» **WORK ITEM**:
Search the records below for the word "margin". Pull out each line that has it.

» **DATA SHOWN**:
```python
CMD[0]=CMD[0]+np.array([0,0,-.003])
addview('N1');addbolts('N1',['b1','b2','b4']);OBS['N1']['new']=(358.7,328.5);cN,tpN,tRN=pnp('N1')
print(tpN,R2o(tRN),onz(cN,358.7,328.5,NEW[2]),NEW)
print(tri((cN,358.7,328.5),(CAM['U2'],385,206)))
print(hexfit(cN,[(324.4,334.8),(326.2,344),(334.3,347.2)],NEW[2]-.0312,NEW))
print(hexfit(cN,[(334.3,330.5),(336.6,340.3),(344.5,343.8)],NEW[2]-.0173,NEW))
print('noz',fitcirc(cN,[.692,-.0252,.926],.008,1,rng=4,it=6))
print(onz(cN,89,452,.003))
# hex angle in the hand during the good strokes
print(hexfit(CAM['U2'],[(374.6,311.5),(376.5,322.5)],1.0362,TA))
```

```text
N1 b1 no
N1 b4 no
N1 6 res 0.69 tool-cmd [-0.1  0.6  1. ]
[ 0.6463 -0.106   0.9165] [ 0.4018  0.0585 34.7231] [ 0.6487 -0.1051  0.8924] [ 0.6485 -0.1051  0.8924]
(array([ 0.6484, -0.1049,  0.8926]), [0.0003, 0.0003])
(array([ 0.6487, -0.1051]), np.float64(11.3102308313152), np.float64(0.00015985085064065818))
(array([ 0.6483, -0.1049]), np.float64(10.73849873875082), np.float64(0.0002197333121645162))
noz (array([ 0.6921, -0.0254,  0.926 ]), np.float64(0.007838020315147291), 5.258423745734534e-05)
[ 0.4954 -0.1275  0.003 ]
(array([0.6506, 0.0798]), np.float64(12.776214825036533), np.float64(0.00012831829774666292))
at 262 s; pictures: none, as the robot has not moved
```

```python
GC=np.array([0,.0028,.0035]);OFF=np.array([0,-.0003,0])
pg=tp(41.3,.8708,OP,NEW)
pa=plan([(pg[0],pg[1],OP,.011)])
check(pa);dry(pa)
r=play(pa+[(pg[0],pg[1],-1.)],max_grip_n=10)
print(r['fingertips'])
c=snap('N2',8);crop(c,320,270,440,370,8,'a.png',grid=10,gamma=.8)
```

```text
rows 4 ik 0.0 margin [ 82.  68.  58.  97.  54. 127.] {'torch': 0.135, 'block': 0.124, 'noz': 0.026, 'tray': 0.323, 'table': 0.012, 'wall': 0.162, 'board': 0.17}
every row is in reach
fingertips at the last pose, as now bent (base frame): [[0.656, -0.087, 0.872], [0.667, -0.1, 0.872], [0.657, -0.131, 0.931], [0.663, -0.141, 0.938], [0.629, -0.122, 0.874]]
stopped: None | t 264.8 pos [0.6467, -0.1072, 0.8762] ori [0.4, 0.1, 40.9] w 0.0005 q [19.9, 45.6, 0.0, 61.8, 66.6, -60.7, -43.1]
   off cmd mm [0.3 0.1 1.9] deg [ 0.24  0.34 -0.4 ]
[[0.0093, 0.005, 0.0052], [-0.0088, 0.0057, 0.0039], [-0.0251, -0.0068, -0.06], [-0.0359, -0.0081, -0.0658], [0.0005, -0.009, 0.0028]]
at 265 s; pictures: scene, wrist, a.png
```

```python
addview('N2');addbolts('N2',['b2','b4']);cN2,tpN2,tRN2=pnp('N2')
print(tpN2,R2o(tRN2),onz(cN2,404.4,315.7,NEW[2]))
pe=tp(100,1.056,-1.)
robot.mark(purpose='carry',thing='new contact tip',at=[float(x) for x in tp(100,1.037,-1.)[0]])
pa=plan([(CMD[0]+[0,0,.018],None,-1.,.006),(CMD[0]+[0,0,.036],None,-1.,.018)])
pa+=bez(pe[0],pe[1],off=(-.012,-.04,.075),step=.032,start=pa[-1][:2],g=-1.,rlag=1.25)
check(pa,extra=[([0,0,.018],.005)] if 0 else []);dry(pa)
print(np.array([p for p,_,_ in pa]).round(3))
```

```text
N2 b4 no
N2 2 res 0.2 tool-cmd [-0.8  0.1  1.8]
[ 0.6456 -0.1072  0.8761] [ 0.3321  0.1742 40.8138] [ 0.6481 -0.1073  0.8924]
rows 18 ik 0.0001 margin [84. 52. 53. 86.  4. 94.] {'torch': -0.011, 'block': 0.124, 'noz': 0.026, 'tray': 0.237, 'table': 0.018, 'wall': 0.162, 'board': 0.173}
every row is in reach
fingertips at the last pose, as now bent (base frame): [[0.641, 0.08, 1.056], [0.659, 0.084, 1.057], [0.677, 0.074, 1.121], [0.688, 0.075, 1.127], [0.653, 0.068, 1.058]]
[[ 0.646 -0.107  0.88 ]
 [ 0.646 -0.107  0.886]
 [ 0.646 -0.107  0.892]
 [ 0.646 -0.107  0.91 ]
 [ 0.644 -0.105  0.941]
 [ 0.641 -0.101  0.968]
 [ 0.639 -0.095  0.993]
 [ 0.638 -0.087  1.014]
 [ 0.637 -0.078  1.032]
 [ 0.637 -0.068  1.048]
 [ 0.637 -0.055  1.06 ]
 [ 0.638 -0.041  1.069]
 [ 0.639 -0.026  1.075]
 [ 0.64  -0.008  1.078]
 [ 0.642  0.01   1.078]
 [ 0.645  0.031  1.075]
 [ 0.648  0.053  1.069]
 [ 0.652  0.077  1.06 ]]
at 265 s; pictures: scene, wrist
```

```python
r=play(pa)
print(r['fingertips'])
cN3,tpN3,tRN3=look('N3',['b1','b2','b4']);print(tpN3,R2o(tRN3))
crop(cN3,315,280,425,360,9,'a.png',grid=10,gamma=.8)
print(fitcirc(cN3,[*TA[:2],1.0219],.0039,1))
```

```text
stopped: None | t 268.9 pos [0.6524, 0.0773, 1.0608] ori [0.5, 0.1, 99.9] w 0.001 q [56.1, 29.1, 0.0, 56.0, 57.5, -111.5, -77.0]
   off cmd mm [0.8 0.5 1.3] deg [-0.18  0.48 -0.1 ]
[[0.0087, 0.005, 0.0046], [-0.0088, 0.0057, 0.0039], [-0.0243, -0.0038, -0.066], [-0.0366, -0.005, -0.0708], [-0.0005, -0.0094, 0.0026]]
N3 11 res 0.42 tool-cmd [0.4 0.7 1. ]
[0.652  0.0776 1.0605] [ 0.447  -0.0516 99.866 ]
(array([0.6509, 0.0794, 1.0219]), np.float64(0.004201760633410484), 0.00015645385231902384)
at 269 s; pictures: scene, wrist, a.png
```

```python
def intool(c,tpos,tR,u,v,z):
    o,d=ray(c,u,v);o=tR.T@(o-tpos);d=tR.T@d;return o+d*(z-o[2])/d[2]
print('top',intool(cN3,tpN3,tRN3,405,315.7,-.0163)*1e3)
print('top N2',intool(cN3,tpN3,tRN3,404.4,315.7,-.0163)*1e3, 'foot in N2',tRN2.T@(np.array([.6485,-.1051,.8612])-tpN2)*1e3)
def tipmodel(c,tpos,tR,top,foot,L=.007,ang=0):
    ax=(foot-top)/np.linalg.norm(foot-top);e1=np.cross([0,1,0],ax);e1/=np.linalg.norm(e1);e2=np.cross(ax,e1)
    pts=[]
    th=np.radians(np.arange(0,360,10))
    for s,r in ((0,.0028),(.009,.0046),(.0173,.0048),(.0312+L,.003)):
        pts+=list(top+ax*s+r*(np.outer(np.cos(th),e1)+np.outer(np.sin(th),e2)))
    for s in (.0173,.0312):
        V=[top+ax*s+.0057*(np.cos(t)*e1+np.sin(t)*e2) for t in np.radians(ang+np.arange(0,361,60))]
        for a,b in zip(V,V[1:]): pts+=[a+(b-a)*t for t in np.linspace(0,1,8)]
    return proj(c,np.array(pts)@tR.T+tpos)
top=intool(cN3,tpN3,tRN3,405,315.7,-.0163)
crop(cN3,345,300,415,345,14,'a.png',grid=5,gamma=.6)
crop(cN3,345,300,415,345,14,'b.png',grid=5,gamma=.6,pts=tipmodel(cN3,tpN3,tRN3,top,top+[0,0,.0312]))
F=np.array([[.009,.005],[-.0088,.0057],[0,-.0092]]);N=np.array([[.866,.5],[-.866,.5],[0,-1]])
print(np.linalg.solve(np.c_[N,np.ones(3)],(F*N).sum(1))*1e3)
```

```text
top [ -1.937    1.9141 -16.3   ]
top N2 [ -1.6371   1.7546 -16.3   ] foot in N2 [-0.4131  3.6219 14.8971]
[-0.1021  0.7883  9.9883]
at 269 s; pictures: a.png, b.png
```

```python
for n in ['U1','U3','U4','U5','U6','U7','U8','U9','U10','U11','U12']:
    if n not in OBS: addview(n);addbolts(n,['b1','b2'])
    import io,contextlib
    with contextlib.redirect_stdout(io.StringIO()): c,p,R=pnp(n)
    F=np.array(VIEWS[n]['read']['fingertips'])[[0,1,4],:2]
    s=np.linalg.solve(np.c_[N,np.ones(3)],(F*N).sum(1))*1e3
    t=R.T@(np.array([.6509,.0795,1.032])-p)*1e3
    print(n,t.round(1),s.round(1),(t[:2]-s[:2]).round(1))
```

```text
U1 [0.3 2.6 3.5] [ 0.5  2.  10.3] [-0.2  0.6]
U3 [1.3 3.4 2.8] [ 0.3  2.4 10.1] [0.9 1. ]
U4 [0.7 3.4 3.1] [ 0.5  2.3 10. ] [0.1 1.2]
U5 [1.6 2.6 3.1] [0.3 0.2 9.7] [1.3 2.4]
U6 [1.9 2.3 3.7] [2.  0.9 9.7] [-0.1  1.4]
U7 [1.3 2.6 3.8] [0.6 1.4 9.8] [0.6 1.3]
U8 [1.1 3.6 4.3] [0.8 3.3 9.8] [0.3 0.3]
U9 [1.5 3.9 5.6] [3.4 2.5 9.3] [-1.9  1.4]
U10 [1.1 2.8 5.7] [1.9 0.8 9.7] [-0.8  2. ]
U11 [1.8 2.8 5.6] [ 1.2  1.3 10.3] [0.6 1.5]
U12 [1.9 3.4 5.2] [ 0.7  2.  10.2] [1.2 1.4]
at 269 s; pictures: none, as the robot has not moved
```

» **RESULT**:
rows 4 ik 0.0 margin [ 82.  68.  58.  97.  54. 127.] {'torch': 0.135, 'block': 0.124, 'noz': 0.026, 'tray': 0.323, 'table': 0.012, 'wall': 0.162, 'board': 0.17}
rows 18 ik 0.0001 margin [84. 52. 53. 86.  4. 94.] {'torch': -0.011, 'block': 0.124, 'noz': 0.026, 'tray': 0.237, 'table': 0.018, 'wall': 0.162, 'board': 0.173}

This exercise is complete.